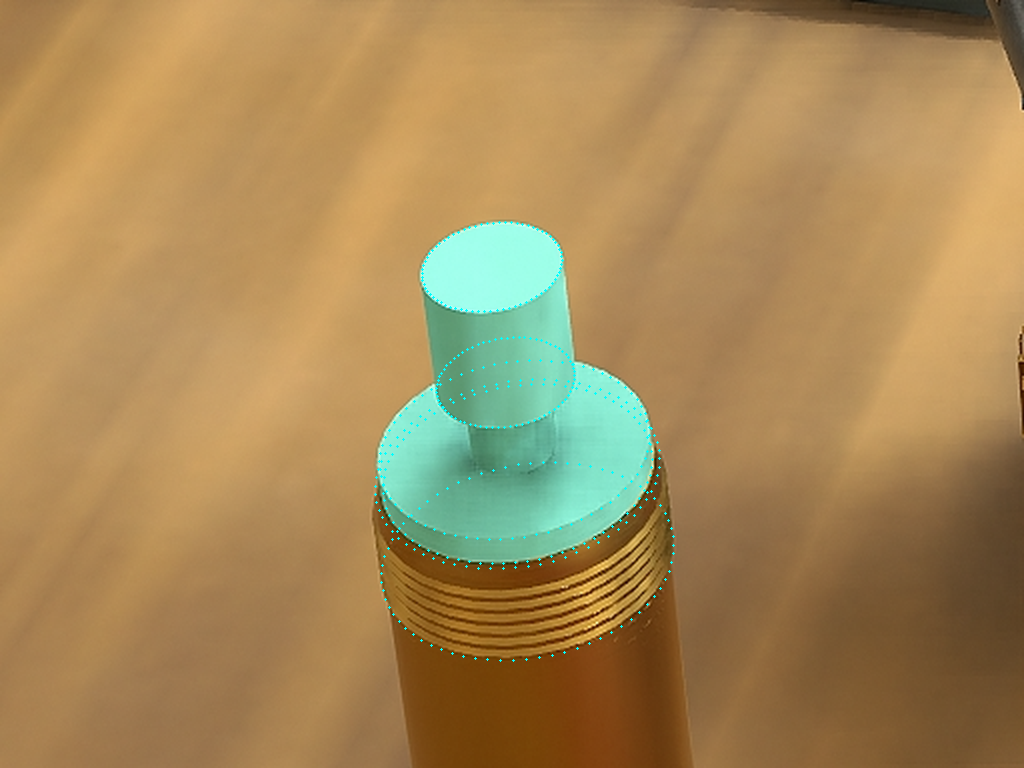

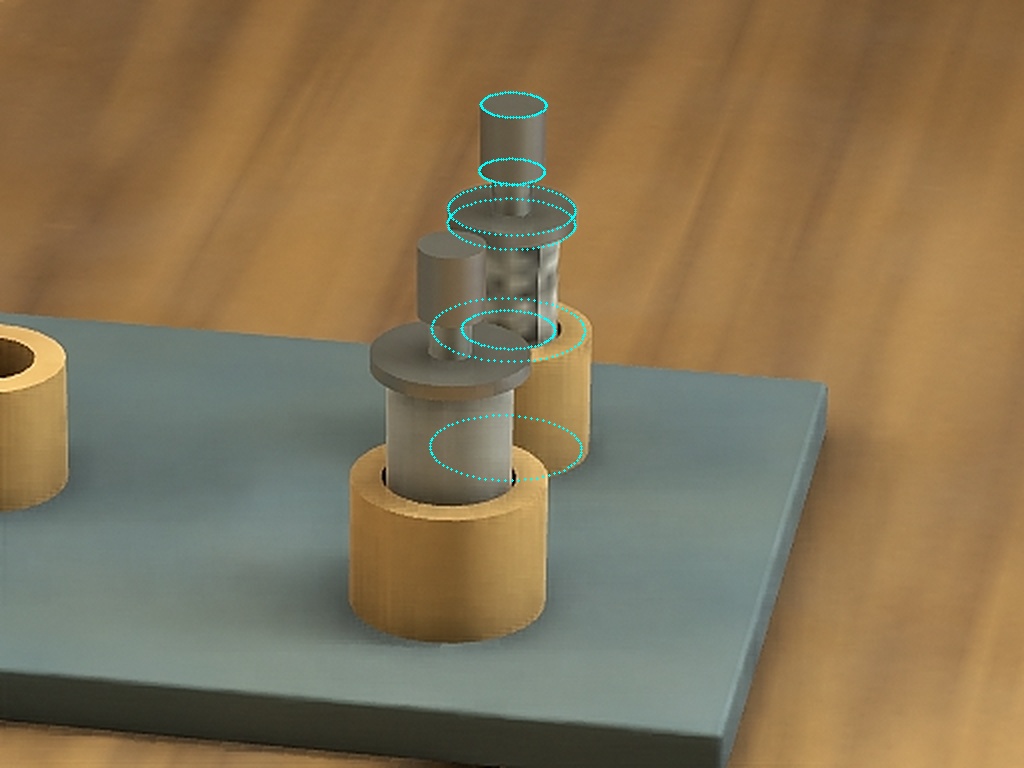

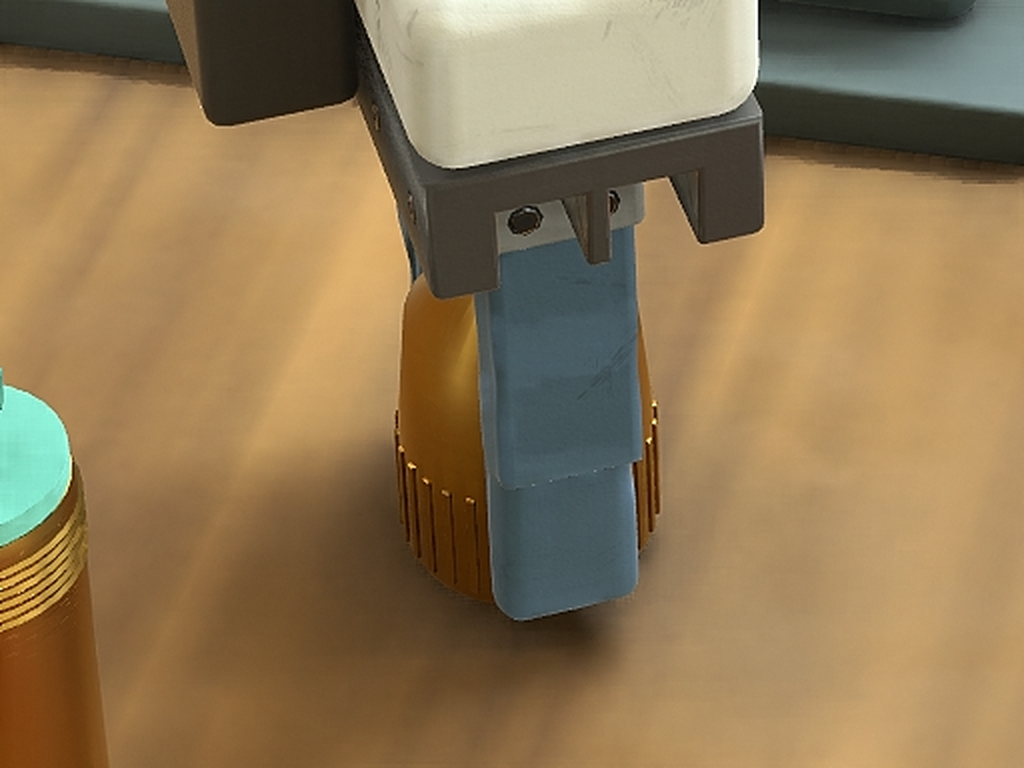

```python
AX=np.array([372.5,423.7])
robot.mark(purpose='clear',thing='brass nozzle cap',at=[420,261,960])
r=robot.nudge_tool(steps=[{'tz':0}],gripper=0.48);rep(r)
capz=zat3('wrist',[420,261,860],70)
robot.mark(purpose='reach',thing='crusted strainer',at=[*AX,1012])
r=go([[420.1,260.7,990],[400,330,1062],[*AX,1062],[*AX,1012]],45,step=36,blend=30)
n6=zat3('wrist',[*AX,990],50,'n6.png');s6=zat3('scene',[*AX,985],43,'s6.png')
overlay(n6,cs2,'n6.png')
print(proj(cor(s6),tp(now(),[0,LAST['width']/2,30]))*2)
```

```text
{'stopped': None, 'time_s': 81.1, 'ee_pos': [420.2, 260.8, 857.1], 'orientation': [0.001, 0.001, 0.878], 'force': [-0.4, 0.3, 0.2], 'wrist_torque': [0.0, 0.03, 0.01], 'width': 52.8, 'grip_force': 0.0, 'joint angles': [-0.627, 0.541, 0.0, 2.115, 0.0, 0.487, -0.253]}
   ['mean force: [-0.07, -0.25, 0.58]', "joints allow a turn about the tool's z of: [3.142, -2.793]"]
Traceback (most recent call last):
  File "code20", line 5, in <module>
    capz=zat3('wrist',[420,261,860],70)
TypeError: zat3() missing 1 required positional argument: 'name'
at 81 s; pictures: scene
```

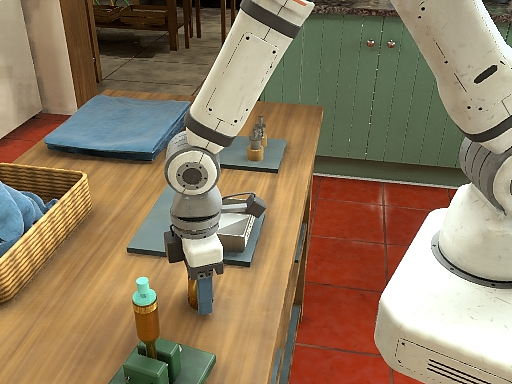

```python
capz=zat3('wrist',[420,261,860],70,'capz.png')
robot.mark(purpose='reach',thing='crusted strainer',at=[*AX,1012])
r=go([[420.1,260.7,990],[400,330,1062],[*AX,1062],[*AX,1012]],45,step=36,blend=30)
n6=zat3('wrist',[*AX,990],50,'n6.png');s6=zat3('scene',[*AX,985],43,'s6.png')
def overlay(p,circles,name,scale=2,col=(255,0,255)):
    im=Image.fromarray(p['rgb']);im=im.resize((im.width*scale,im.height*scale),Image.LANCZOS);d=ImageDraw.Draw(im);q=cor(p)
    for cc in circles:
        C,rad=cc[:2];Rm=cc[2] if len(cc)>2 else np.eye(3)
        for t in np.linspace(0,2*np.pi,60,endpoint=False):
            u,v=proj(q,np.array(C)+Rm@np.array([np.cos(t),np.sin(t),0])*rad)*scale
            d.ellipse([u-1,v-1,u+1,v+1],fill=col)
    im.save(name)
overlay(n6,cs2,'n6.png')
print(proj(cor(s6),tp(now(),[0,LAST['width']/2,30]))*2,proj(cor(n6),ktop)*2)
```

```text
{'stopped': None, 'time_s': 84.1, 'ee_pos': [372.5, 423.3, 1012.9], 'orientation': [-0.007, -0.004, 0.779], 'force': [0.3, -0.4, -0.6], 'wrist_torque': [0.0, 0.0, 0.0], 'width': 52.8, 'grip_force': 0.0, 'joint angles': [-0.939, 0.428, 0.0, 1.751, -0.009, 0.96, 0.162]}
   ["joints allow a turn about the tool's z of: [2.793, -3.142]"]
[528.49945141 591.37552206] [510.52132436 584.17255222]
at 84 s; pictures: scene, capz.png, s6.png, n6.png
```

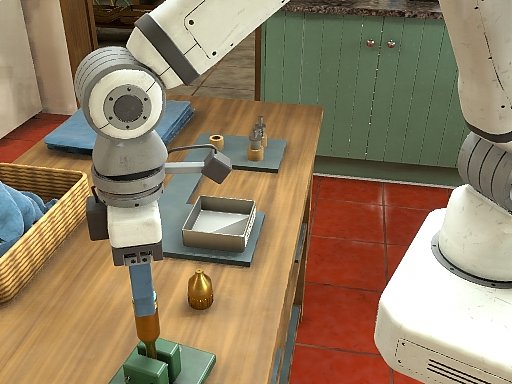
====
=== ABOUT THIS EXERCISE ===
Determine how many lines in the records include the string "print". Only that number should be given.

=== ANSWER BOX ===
2